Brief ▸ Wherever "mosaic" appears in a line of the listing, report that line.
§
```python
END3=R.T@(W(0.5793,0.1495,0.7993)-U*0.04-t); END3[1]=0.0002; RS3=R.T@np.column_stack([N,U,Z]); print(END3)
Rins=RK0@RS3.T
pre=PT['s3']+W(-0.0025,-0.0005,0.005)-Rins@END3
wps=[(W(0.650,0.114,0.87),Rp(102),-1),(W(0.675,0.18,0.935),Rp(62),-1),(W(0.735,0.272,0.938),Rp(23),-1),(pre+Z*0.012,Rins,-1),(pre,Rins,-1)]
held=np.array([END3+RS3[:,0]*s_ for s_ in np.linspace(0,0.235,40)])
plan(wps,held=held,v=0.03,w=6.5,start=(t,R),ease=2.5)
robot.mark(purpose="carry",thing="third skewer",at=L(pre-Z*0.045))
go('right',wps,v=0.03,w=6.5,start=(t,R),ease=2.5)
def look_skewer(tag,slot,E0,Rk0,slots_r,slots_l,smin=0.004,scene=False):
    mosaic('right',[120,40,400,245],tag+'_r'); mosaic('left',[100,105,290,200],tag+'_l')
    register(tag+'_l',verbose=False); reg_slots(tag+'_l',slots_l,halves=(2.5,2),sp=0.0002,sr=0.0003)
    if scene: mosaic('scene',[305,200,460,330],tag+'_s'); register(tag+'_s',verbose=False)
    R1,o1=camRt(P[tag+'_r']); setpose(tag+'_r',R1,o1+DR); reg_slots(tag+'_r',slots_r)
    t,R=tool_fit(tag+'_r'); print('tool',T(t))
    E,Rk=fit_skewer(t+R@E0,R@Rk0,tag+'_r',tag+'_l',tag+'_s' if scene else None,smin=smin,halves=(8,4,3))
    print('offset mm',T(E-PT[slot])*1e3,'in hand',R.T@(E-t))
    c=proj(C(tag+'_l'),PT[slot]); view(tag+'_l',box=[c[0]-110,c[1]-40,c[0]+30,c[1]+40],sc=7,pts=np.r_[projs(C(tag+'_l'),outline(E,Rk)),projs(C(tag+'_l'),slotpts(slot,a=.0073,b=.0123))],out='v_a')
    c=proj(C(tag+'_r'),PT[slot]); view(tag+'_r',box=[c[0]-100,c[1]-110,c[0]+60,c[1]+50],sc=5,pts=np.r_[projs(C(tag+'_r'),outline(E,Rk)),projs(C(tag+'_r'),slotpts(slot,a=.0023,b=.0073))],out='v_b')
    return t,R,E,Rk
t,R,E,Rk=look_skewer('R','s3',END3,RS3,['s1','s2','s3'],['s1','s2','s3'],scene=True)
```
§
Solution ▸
    mosaic('right',[120,40,400,245],tag+'_r'); mosaic('left',[100,105,290,200],tag+'_l')
    if scene: mosaic('scene',[305,200,460,330],tag+'_s'); register(tag+'_s',verbose=False)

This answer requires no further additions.